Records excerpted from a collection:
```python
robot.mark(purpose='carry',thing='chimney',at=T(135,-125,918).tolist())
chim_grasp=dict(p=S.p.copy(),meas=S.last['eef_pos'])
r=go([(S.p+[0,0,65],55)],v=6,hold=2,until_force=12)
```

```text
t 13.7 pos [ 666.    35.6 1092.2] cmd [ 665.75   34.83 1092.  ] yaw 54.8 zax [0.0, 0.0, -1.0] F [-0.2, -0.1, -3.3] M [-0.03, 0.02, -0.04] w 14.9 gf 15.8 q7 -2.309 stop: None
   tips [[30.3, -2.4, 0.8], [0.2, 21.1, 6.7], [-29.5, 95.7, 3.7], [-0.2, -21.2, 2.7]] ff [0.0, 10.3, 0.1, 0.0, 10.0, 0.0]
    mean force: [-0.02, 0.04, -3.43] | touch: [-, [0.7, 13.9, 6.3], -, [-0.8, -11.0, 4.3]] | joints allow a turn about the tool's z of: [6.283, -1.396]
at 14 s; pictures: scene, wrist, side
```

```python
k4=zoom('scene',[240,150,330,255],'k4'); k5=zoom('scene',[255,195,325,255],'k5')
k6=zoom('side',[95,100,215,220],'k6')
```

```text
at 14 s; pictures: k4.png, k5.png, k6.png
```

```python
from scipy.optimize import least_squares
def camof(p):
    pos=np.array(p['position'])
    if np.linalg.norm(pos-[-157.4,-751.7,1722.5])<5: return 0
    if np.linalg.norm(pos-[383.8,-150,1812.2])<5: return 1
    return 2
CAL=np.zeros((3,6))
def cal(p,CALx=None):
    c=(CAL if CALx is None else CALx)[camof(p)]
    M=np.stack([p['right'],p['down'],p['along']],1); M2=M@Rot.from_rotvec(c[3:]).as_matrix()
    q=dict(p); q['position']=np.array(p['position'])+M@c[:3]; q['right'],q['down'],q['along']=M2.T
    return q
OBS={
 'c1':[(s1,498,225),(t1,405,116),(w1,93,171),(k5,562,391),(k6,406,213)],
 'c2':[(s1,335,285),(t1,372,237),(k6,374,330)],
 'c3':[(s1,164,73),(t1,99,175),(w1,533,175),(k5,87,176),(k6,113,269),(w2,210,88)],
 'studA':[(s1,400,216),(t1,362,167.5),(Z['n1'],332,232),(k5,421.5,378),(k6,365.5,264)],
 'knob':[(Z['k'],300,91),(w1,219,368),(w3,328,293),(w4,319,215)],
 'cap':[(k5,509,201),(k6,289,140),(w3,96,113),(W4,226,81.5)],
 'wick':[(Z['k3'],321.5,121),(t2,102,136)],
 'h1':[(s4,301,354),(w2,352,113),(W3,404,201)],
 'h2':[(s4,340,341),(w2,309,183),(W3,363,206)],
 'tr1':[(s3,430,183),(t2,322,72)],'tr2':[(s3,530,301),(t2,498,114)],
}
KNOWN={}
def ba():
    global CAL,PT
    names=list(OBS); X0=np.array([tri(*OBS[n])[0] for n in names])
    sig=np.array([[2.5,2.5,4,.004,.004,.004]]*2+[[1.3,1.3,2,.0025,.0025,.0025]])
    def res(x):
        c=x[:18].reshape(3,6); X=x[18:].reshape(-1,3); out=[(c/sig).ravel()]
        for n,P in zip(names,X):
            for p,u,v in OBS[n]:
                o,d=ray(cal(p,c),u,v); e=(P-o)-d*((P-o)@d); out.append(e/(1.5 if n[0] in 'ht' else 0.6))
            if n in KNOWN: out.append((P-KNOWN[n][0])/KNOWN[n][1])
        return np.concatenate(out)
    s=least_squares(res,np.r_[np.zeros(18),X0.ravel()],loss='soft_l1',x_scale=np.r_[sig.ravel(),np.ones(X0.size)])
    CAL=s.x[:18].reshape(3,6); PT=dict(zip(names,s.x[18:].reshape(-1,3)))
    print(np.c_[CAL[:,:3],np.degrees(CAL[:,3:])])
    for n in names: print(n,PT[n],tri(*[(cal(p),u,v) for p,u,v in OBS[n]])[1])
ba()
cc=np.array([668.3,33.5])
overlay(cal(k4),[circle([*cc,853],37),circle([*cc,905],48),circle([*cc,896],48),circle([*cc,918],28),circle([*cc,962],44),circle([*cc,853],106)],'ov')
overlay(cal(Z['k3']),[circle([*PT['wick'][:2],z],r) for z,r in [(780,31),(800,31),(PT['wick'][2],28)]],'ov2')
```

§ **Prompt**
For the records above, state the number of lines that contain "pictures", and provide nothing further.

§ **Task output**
2